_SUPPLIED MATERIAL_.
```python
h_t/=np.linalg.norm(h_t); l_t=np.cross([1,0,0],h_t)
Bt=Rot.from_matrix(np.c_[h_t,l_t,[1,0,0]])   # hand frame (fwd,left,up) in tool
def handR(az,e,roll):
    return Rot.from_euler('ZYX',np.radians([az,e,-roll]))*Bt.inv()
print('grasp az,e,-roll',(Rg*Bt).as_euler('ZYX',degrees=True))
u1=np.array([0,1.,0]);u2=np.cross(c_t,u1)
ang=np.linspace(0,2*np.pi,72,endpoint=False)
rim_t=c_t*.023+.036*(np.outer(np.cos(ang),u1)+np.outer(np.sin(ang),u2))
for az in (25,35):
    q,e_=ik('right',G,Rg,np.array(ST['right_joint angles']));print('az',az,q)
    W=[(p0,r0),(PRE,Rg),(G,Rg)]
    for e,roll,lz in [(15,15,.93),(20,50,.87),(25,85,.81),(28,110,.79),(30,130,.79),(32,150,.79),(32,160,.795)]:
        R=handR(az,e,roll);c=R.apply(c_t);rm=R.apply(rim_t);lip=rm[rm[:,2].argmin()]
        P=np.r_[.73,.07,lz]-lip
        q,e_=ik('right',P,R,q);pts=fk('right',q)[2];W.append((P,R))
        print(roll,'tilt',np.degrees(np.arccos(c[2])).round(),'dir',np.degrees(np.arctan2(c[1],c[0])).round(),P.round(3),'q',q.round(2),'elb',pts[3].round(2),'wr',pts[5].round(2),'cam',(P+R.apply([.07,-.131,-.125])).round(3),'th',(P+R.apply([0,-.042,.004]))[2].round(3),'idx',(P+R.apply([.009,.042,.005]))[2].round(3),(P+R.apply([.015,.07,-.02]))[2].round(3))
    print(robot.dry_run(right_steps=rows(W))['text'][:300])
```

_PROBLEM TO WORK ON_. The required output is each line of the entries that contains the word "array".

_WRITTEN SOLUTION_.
u1=np.array([0,1.,0]);u2=np.cross(c_t,u1)
    q,e_=ik('right',G,Rg,np.array(ST['right_joint angles']));print('az',az,q)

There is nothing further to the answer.